One would think that Paxton would be the guy the Jays might target, as a Canadian who has performed on a big stage, but how much is he going to command a year from now, and will the front office be willing to “go crazy” and do whatever it takes to lure him?
How will Zack Wheeler or James Paxton add to what the Blue Jays have? They have a few high-level pitching prospects but you can’t really rely on them. Nate Pearson will be the first to graduate and they have a couple further down in the system who could be strong additions to a rotation but few who could lead it the way Pearson is believed to be able to. The Jays will need to augment their system if they want to contend (and they’ll have a fairly high pick in the 2020 draft), but they could also make trades.
The other question is whether it’s not the timing of a splurge at all but just a frugality from the front office that will never be willing to “go crazy” at any time to bring in a premium free agent.
This is a little more frustrating to the Blue Jays fan base, knowing that the organization has lots of money to spend should it choose to do so, particularly since the last time the club opened the pocketbook and started winning, the fans came out in droves.

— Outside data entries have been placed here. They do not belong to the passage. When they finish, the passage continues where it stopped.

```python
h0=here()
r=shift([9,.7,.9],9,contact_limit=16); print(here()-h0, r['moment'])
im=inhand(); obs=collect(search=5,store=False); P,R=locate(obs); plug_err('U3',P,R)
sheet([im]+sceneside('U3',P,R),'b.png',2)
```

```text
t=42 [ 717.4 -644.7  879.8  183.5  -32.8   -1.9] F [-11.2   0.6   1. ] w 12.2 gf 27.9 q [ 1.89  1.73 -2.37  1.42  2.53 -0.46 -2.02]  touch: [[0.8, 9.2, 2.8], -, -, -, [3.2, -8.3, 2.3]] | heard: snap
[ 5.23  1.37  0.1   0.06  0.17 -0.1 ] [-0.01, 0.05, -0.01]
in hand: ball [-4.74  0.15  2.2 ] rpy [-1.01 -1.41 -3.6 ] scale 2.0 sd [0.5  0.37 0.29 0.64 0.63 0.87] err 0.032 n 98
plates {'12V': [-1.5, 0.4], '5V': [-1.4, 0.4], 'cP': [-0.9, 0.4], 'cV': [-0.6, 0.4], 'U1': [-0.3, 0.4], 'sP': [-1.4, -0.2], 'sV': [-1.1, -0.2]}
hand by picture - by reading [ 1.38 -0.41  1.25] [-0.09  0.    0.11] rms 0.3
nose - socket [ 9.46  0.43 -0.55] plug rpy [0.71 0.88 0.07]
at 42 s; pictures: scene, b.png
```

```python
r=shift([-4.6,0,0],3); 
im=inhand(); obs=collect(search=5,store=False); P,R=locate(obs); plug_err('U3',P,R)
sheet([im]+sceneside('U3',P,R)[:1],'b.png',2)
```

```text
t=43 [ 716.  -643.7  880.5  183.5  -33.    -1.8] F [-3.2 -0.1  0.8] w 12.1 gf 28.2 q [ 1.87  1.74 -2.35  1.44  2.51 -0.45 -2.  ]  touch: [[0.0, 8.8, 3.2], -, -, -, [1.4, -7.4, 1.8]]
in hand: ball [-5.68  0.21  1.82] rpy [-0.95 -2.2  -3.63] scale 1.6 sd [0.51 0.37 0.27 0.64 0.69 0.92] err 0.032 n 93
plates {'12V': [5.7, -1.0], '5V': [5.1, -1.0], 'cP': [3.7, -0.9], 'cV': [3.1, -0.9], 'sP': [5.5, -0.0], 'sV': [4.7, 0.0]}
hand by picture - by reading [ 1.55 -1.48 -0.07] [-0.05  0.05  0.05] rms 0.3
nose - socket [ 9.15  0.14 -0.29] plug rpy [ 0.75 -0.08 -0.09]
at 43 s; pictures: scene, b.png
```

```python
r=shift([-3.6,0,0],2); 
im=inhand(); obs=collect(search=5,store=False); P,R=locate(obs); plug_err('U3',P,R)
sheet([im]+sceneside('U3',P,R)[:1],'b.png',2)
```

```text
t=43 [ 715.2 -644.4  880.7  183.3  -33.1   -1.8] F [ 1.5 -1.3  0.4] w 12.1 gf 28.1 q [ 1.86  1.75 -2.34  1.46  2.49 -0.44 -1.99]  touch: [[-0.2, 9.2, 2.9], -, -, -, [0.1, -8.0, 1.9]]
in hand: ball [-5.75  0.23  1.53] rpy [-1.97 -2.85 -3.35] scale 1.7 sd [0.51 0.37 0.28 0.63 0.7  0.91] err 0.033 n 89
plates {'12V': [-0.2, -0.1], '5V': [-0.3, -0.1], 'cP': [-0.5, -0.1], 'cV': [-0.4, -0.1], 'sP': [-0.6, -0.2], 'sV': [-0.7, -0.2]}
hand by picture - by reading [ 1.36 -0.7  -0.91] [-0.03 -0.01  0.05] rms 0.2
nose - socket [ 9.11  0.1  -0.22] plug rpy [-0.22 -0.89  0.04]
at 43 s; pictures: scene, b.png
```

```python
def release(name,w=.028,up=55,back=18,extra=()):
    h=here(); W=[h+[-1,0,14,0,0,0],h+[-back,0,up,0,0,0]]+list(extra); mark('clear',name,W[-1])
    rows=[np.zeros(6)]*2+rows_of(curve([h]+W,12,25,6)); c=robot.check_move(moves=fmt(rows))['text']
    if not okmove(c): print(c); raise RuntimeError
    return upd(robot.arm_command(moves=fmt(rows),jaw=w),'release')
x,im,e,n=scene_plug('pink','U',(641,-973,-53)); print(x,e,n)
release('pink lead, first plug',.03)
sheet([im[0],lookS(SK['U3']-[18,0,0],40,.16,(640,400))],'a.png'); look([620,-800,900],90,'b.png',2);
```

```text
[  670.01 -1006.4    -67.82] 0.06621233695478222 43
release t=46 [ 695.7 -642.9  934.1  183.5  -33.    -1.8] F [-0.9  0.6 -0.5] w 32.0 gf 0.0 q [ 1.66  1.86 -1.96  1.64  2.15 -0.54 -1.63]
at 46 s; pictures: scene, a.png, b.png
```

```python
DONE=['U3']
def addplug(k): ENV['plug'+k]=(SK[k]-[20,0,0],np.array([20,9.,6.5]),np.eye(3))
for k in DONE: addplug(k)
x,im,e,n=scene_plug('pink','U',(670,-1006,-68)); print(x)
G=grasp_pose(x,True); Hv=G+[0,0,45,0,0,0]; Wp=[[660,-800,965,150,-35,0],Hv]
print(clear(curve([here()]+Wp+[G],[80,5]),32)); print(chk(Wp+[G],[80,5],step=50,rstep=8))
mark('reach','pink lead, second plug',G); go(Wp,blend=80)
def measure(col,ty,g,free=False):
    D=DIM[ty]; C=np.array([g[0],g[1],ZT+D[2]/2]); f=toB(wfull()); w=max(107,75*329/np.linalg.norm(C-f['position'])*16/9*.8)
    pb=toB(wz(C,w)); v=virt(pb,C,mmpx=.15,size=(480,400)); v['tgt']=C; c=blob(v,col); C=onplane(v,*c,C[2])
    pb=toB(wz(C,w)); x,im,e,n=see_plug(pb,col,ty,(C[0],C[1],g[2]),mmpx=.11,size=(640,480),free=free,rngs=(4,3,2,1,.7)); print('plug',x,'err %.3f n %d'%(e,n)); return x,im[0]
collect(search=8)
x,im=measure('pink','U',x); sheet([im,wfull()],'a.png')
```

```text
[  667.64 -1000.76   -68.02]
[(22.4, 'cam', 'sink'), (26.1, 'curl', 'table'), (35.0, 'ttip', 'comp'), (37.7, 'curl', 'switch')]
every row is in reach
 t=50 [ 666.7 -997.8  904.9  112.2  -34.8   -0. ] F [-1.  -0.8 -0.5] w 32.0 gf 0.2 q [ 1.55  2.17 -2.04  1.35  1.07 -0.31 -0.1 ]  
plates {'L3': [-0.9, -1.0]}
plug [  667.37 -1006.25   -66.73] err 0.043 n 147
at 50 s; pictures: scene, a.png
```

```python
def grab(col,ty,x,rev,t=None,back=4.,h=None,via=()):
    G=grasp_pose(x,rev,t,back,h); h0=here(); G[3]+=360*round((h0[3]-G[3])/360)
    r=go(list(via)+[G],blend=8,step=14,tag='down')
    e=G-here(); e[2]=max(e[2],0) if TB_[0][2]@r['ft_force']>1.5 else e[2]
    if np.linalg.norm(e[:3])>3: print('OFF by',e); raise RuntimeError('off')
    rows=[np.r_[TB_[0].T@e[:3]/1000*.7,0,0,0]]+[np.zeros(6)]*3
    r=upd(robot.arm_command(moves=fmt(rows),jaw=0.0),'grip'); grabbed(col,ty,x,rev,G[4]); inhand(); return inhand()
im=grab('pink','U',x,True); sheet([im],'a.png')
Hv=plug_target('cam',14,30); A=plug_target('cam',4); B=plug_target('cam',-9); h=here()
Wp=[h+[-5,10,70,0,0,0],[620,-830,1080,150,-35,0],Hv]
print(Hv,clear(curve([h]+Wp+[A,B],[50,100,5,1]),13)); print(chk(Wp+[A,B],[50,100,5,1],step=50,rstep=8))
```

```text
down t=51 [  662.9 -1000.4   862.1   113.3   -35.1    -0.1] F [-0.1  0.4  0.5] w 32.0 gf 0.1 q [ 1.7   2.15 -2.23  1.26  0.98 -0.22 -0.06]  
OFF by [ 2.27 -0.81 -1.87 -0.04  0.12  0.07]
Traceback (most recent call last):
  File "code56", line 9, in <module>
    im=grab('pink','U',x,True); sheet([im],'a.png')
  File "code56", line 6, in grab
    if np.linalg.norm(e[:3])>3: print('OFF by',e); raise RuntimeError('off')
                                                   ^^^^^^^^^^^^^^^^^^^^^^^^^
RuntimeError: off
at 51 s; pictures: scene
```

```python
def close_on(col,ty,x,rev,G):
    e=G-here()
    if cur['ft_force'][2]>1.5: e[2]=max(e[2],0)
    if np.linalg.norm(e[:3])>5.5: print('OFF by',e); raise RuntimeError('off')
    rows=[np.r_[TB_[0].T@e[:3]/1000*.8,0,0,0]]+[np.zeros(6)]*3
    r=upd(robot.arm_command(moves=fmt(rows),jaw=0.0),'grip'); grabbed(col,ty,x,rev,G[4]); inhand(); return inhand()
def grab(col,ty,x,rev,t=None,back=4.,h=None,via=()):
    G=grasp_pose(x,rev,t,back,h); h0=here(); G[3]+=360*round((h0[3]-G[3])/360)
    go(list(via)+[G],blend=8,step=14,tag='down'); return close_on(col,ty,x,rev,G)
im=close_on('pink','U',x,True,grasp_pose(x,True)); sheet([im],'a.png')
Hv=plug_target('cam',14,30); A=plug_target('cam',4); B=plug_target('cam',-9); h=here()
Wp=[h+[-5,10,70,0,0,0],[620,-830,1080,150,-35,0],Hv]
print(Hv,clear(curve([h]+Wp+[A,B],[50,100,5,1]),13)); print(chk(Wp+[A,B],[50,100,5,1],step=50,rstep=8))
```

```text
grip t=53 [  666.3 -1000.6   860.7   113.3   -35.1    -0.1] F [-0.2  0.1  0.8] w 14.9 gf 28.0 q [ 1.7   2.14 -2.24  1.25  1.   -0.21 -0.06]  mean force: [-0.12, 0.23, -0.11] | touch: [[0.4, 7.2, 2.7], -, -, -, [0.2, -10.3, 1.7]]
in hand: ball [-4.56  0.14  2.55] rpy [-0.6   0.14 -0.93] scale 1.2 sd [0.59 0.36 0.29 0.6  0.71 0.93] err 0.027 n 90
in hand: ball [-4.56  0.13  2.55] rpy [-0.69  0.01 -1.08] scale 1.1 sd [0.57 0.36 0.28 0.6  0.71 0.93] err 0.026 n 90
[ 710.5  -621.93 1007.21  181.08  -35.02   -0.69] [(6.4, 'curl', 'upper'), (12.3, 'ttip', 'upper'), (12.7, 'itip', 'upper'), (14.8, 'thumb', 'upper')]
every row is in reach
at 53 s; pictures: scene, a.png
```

The problem that I have with this approach is that if the Blue Jays want to limit their exposure to big contracts that don’t pay off in the final years, they will have to make trades. And, as someone who writes about the minor leagues, I always lament the trades that send our prospects away.
It’s been hit and miss with some prized prospects struggling in the majors (Jeff Hoffman, Daniel Norris), while very few have really been successful like Matt Boyd was last year. Still, it’s hard to give up on guys who you have watched and believe in when the return can be a mid-rotation starter at the major league level.
So we’re left wondering which philosophy will the Shapiro/Atkins regime embrace. Will they go a little crazy to overpay and get quality MLB pitchers as free agents when they feel the time is right? Or will the time never be “right” to overpay free agents and they’ll content themselves to building the system and then trading from it to get controllable players dealing from the system? The next year and a half will be very telling as to what they decide to do.